Q: So it’s been 10 years since the last record; do you have anything gestating?

A: Oh yeah, I just finished a new album, it’s produced by Q-Tip. He did all of the music on it, and the goal is to drop it this year. It feels really good. It’s coming from the heart; it feels very inspired. It will be a lot of fun for me to present this to the fans. So many people have been waiting for so long for me to do some new music. They’re excited to hear how I’m going to approach it.

Q: How are you approaching it? What does the album sound like, what are you talking about? What’s the title?

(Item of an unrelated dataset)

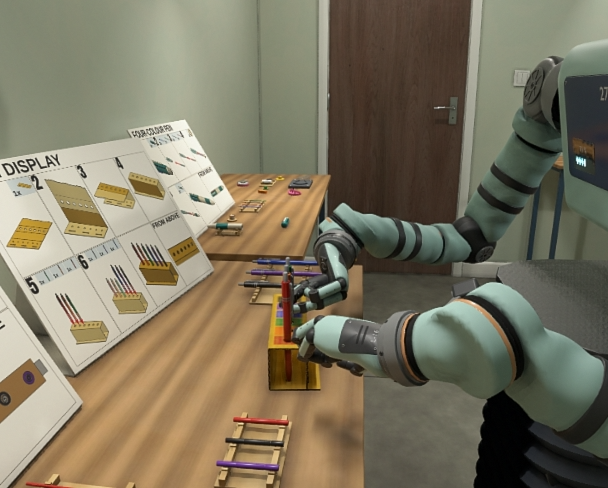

A: The title is kind of the same as the tour, the F.O.R.C.E., Frequencies of Real Creative Energy. The name of the tour, that kind of teased out the album in a big way. But I think it’s really about people hearing it, you know what I’m saying? I feel really good about it, I do.

Q: You had been up for the Rock & Roll Hall of Fame a few times before you finally knocked that door down. How did it feel to finally get in?

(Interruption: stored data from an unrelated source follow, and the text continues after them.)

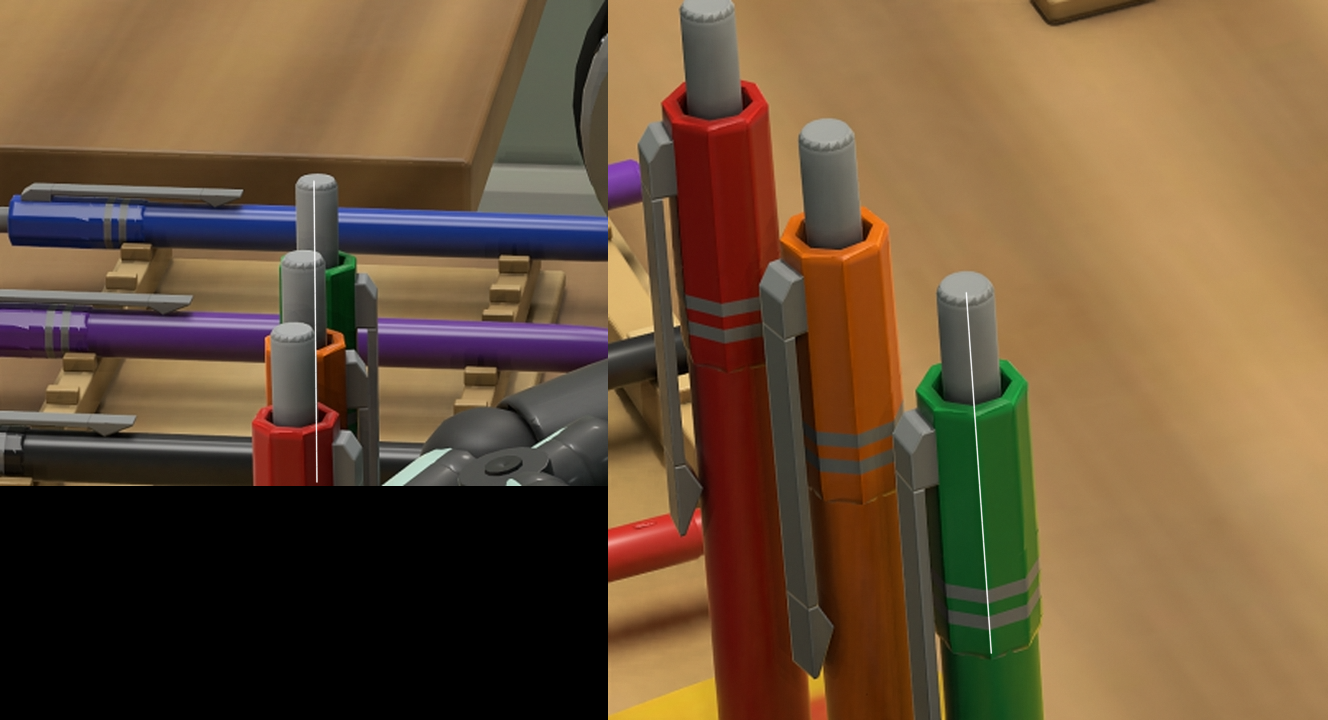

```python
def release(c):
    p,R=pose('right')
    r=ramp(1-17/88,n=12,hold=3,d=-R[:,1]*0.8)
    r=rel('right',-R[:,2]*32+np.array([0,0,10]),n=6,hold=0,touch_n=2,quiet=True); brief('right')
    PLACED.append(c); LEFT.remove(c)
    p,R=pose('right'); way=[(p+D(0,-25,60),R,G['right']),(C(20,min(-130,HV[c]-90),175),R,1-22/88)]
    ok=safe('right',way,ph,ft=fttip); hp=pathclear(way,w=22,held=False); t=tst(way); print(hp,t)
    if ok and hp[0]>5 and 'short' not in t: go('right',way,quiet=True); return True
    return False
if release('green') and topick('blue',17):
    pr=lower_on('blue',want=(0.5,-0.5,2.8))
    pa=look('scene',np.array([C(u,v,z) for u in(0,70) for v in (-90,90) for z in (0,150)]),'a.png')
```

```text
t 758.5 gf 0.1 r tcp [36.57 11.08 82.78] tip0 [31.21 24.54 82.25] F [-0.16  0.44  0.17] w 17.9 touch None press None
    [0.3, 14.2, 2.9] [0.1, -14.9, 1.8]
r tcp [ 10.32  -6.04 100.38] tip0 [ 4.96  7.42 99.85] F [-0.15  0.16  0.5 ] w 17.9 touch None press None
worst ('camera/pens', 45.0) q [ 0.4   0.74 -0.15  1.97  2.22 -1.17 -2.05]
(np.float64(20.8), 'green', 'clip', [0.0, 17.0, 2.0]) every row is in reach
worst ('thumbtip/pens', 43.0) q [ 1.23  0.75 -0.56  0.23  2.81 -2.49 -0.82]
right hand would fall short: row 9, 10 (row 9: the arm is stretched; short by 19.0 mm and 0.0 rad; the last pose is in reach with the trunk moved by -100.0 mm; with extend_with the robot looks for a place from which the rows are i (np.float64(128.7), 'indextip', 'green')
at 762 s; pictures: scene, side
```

A: It was super rewarding. It was like, there’s no limitation on what can be accomplished, and that just proved that if you put the work in and you believe in what you do and you stay focused, it’s going to happen for you. It felt phenomenal, baby — Rock & Roll Hall of Famer is a pretty good title.

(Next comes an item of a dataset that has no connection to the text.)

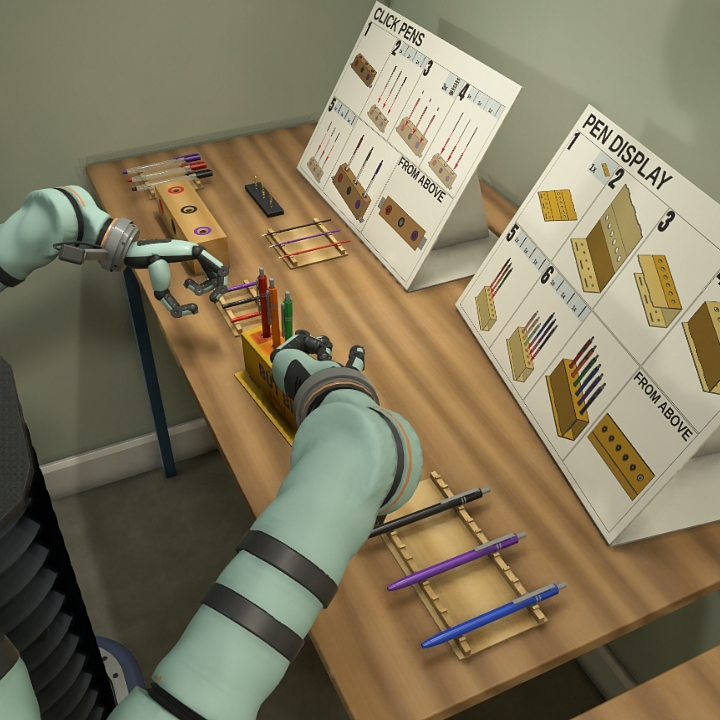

Q: What piece of work of yours would you say that you’re the most proud of? Either a single, or an album, or a movie or a TV show?

A: It doesn’t work that way. I’m proud of all of it, because it takes a body of work to make you an artist. It takes it all. It takes the things that are commercially successful, it takes the things that are more challenging, it takes a combination of all those things to take it to that next level.

Q: The term GOAT is now part of our everyday lexicon. How do you feel when you hear it? It’s probably in Webster’s dictionary by now.

A: I don’t know, I never checked. (Laughs.) But it’s beautiful. To be able to make that contribution to the world? I’m just glad that people saw the vision and it turned into an everyday word.

Q: What was the genesis of it? Was it something that you’d always kicked around, or did you come up with it when you were in the studio?

A: It was Earl “The Goat” Manigault, the streetball (street basketball) legend, and Muhammad Ali, the greatest of all time, and I took those two things and I put it together and I came up with the G.O.A.T., the greatest of all time. I just made it an acronym, and I guess it stuck, huh?

Q: What can you tell me about your relationship with Eminem?

A: That’s my man, you know what I’m saying? That’s my guy. He’s a good friend of mine. He’s a great artist, a very generous artist, there’s a lot of hard work in what he does. Genuinely, he’s a great friend of mine, and he’s so creative. He’s a good dude. I love working with Em. We first met at a book launch. I came down and we met, and we rode around a little bit in the car and we talked a bit and we just vibed. I mean, I love Em, and we’ve got more work together coming in the future.

Q: Lastly, can we get Oreo on the phone and have them do some sort of Cool J cookie for hip-hop’s 50th anniversary?

A: You get Oreo on the phone and you connect it, and I’ll give you 10%, bro. Let me know.